"Nous souhaitons sincèrement élaborer un plan rationnel avec toutes les parties concernées pour nettoyer le football belge", a écrit (en anglais) le président Jesse De Preter dans cette lettre.

La BFFA invite la Pro League à consulter l'Union royale belge de football (URBSFA), le syndicat des joueurs Sporta et les gouvernements fédéral et régionaux à propos des mesures visant à lutter contre les abus des courtiers.

"Si les différents niveaux législatifs ne coopèrent pas, rien ne changera à la situation actuelle", souligne en effet De Preter.

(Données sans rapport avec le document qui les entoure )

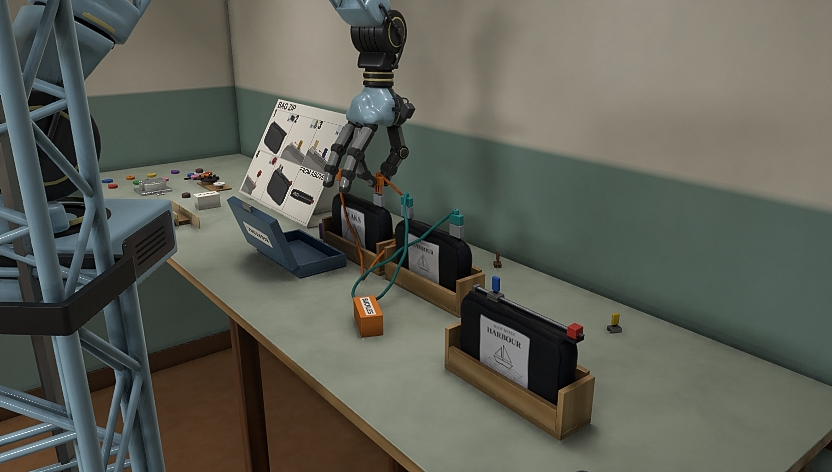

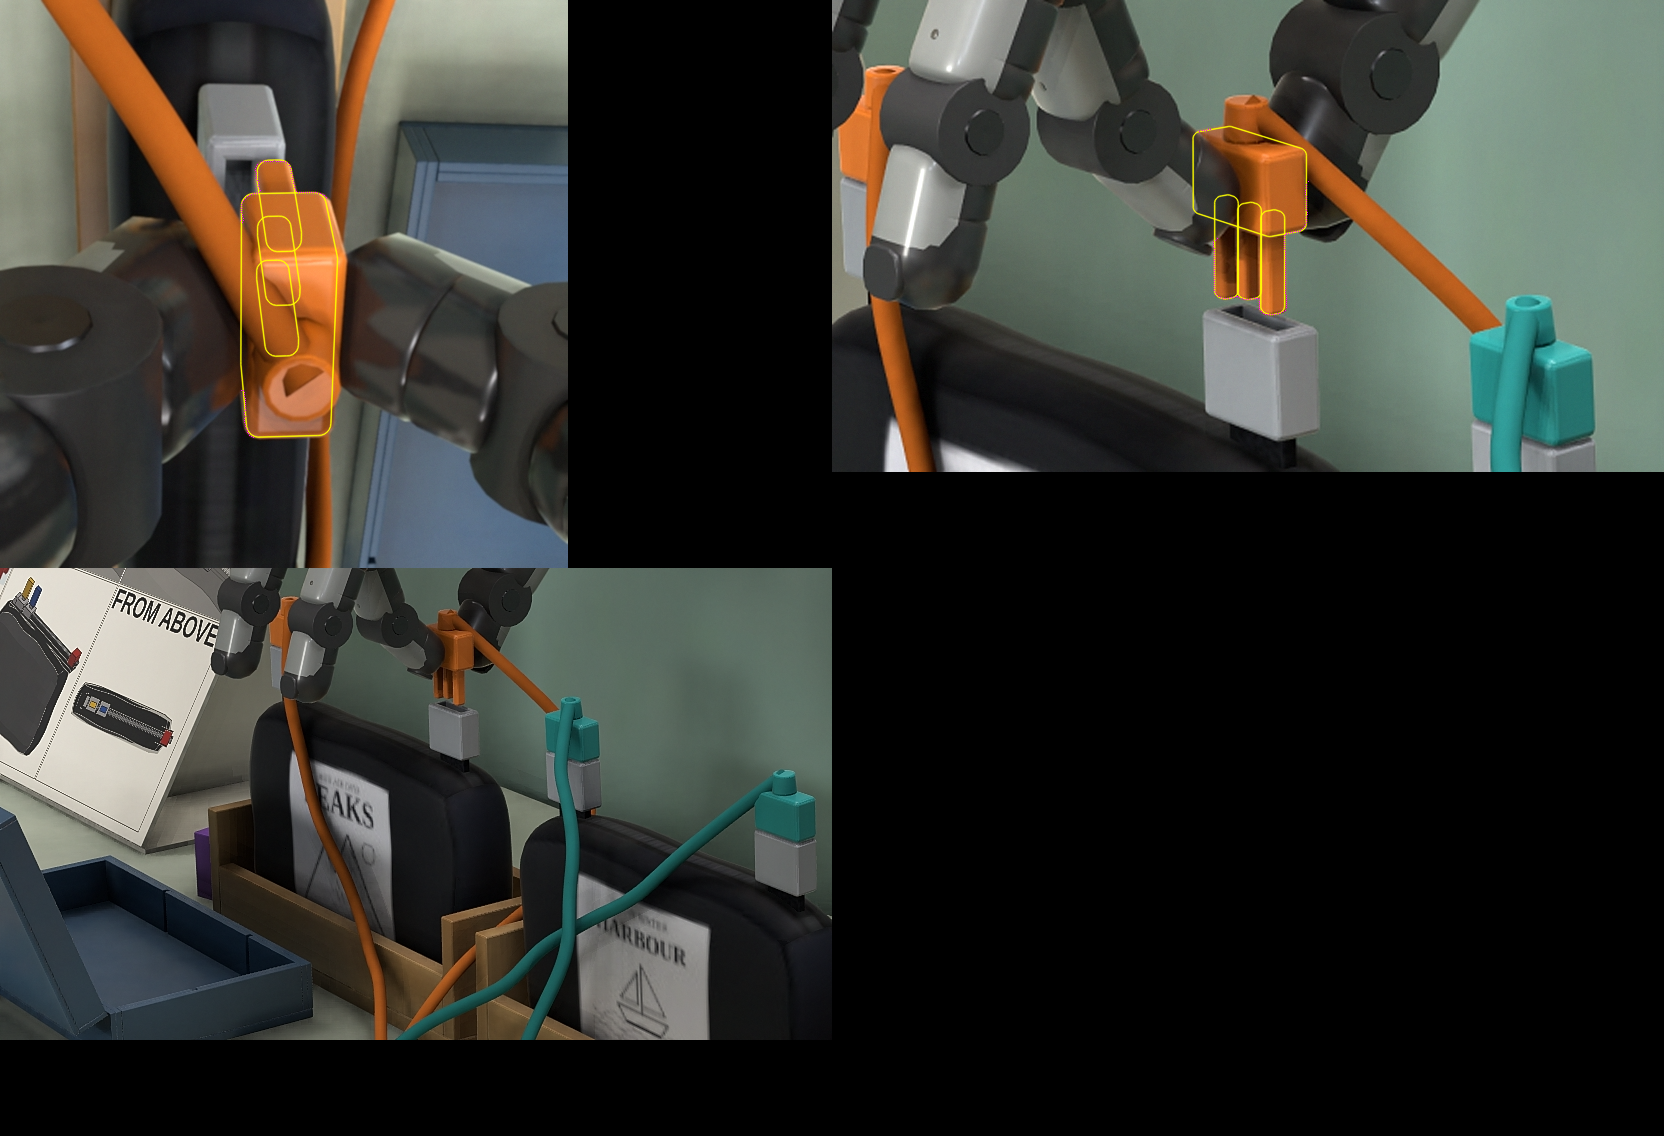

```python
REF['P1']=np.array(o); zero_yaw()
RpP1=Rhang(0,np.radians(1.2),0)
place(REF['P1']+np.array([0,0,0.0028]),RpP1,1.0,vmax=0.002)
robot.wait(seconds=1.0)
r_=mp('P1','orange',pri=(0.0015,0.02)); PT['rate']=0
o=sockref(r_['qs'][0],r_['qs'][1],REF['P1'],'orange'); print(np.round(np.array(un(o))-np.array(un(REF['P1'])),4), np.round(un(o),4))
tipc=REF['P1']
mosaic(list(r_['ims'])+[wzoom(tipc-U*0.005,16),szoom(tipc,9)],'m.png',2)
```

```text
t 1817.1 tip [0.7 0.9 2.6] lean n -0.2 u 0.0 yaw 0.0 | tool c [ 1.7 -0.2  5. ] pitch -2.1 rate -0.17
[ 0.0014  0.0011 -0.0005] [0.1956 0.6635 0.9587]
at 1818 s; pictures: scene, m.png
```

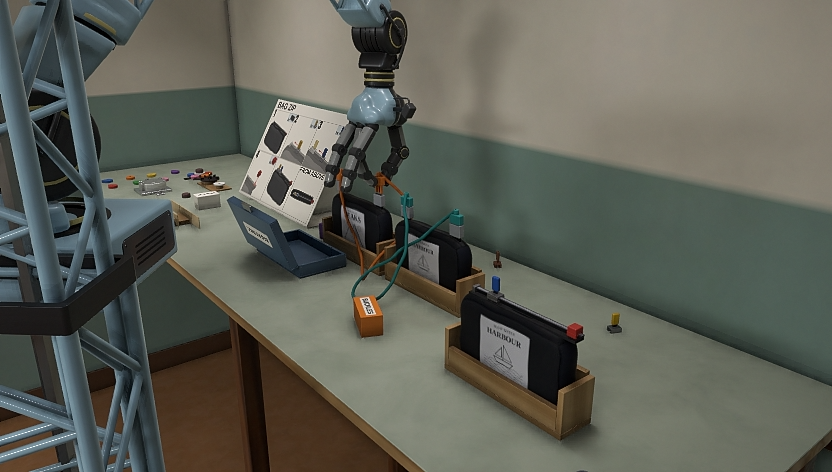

La Pro League a élaboré des règlements de sa propre initiative. Le texte est maintenant soumis aux directions des 24 clubs professionnels, et doit être approuvé le 6 mai. La BFFA aurait repéré de nombreuses infractions à la législation sociale, civile et économique, ainsi que divers conflits d'intérêts dans le texte proposé par la Pro League.

Suffisamment en tout cas pour envisager de le faire annuler par la justice, ainsi qu'elle en avait déjà évoqué la possibilité la semaine dernière.

Mais avant d'en arriver à cette extrémité, la BFFA veut encore une fois tendre la main à la Pro League.

"Nous avons établi une liste de toutes les lacunes juridiques du plan de la Pro League, mais on a aussi passé deux fois plus de temps à chercher une solution. Nous espérons maintenant que la Pro League réagira de manière positive, et voudra travailler avec toutes les parties concernées pour arriver à la véritable solution."

Si la Pro League ne répond pas à l'invitation de la BFFA, et maintient son plan, les agents s'engagent à saisir la Cour Belge d'Arbitrage pour le Sport (CBAS) ou le tribunal.

"Pour éviter l'énorme erreur juridique de la Pro League. L'image de l'industrie du football belge est en jeu. Si les règles imposées s'avèrent illégales, le football belge perdra toute sa crédibilité, et le préjudice financier sera désastreux".

La BFFA souligne par ailleurs que l'effet négatif de la proposition de la Pro League sera l'avantage qu'en tireront les agents malveillants.

"Notre association a déjà travaillé à un plan en trois étapes pour une meilleure règlementation...", conclut-elle.